Katie is also a media strategist who has placed articles in the New York Times, Wall Street Journal, The Washington Post, and many other US and international outlets. She has placed four front-page New York Times stories during her career, and numerous editorials and other articles. She has been interviewed on CNN, NPR, for the Wall Street Journal and the New York Times, etc. Her opinion pieces have been published in the Philadelphia Inquirer and the International Herald Tribune.
She has worked on many other AIDS issues including Medicaid, clinical trial ethics, drug development advocacy, trade and patent issues, Africa's health worker shortage, financing for the Global Fund, and PEPFAR reauthorization.
She helped organize Congressional hearings on harm reduction and women’s health, and helped organize an influential meeting at the United Nations on the health worker shortage in Africa in 2008.

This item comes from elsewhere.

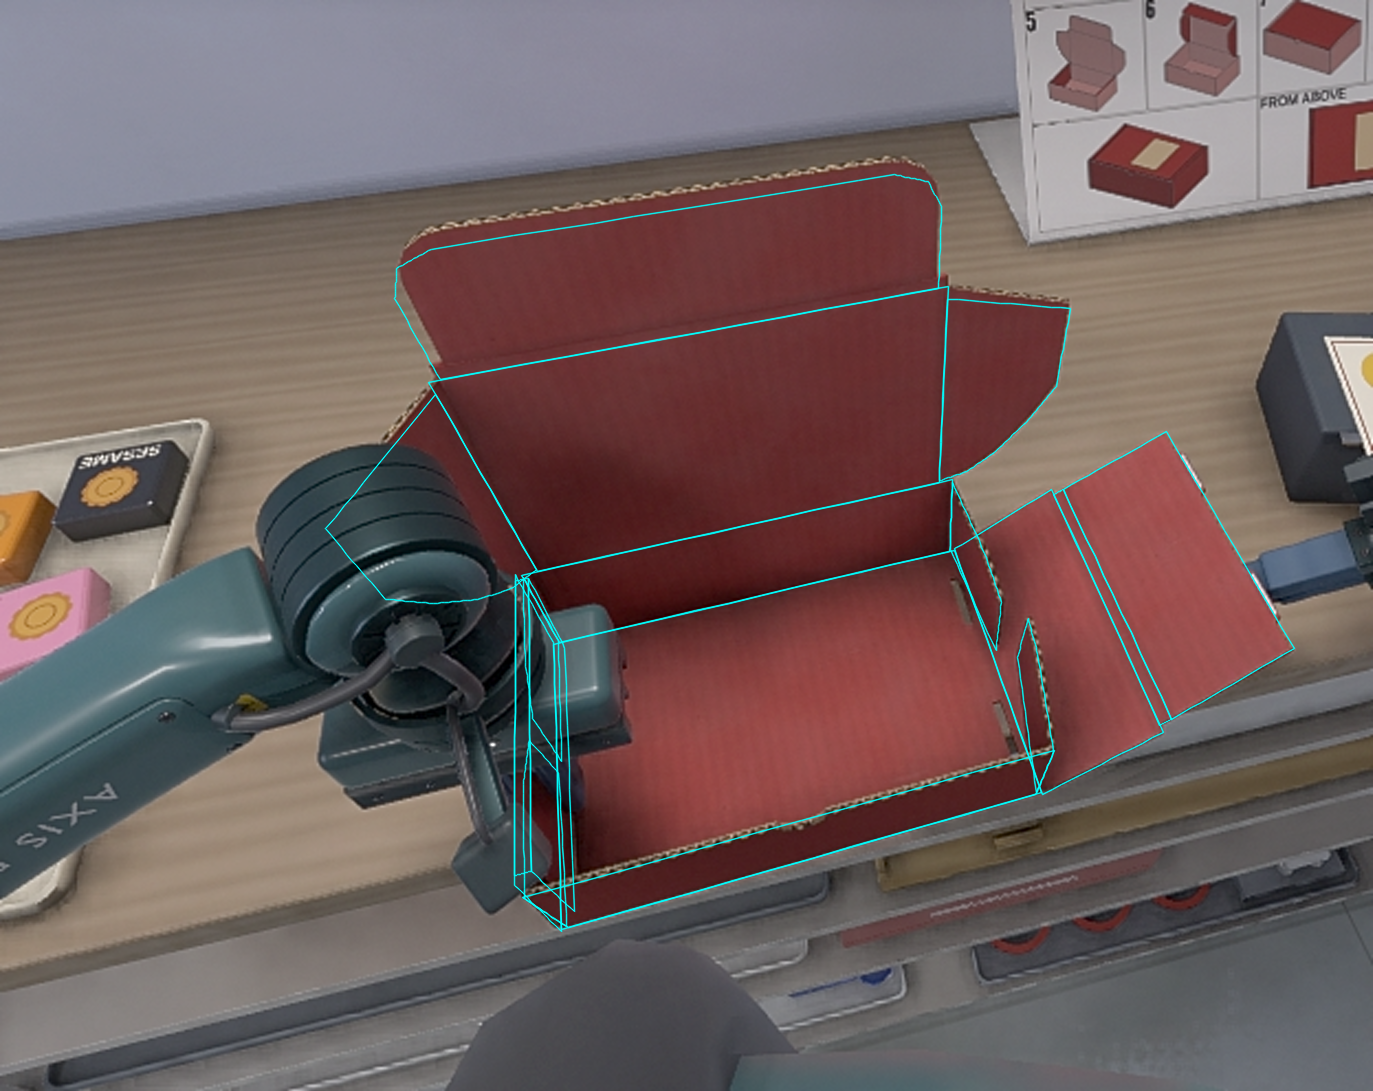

Katie co-founded the AIDS Policy Project’s cure campaign with Jose Demarco in November, 2009. She co-authored the group’s first report, AIDS Cure Research for Everyone, with John S. James and Stephen Leblanc.
Laurie Wen is a member of ACT UP New York and a filmmaker who has worked extensively on AIDS issues, including AIDS in China. She coordinated extensive and successful Chinese language broadcast and newspaper coverage as part of the campaign to free jailed Chinese AIDS activist Dr. Wan Yanhai. She is a former community organizer for the FXB Foundation (Dr. Jim Kim’s organization in Boston) and worked to advance single-payer health insurance as part of US health reform. Laurie is active working on issues affecting health and social justice and is currently an organizer with Hunger Action Network. Among other activists, she is probably the most popular AIDS activist working in the United States. She lives in New York City.